The military doctor who'd examined the children right after the incident, an internal medicine specialist named Major Toyama, gave us a detailed explanation about what had transpired. Many army doctors are more like bureaucrats concerned with protecting their own little preserve than with medicine, but fortunately Major Toyama wasn't one of them. He was honest and straightforward, and obviously a talented physician. He never tried to use the fact that we were civilians to lord it over us or conceal anything from us, as some might do. He provided all the details we needed, in a very professional manner, and showed us medical records that had been kept on the children. He wanted to get to the bottom of this as much as anybody. We were all quite impressed by him.

The most important fact we gleaned from the records was that, medically speaking, the incident had caused no lasting impact on the children. From right after the event to the present day, the examinations and tests consistently indicated no internal or external abnormalities. The children were leading healthy lives, just as they had before the incident. Detailed examinations revealed that several of the children had parasites, but nothing out of the ordinary.

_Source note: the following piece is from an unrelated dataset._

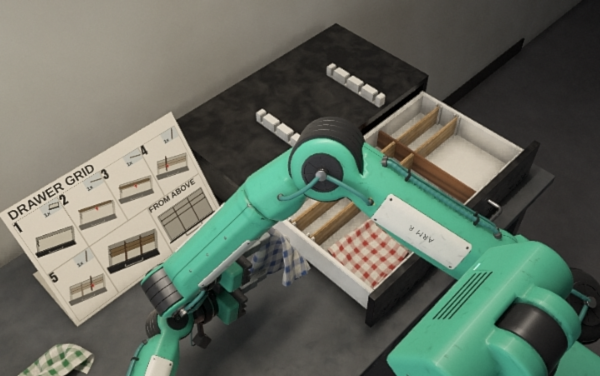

Otherwise they were completely asymptomatic—no headaches, nausea, pain, loss of appetite, insomnia, listlessness, diarrhea, nightmares.

Nothing.

The one notable thing was that the two-hour span during which the children had been unconscious in the hills was erased from their memory. As if that part had been extracted in toto. Rather than a memory loss, it was more a memory lack. These aren't medical terms, and I'm using them for the sake of convenience, but there's a big difference between loss and lack. I suppose it's like—well, imagine a train steaming down a track. The freight's disappeared from one of the cars. A car that's empty inside—that's loss. When the whole car itself has vanished, that's lack.

We discussed the possibility that the children had breathed in poison gas. Dr. Toyama said that naturally they'd considered this. That's why the military is involved, he told us, but it seems a remote possibility. He then told us, Now this is a military secret, so you can't tell anyone. The army is definitely developing poison gas and biological weapons, but this is carried out mainly by a special unit on the Chinese mainland, not in Japan itself. It's too dangerous a project to attempt in a place as densely populated as Japan. I can't tell you whether or not these sorts of weapons are stored anywhere in Japan, though I can assure you most definitely that they are not kept anywhere in Yamanashi Prefecture.

—So he categorically denied that special weapons, including poison gas, were being stored in the prefecture?

Correct. He was very clear about that. We basically had no choice except to believe him, but he sounded believable. We also concluded that it was highly unlikely that poison gas had been dropped from a B-29. If the Americans had actually developed such a weapon and decided to use it, they'd drop it on some large city where the effects would be massive. Dropping a canister or two on such a remote place wouldn't allow them to ascertain what effects the weapon had. Besides, even if you accepted the premise that a poison gas had been dropped on the spot, any gas that makes children fall unconscious for two hours with no other lasting effects would be worthless as military arsenal.

Also we knew that no poison gas, whether manmade or naturally occurring, would act like this, leaving no aftereffects whatsoever. Especially when you're dealing with children, who are more sensitive and have a more delicate immune system than adults, there would have to be some aftereffects, particularly in the eyes or mucous membranes. We crossed off food poisoning for the same reason.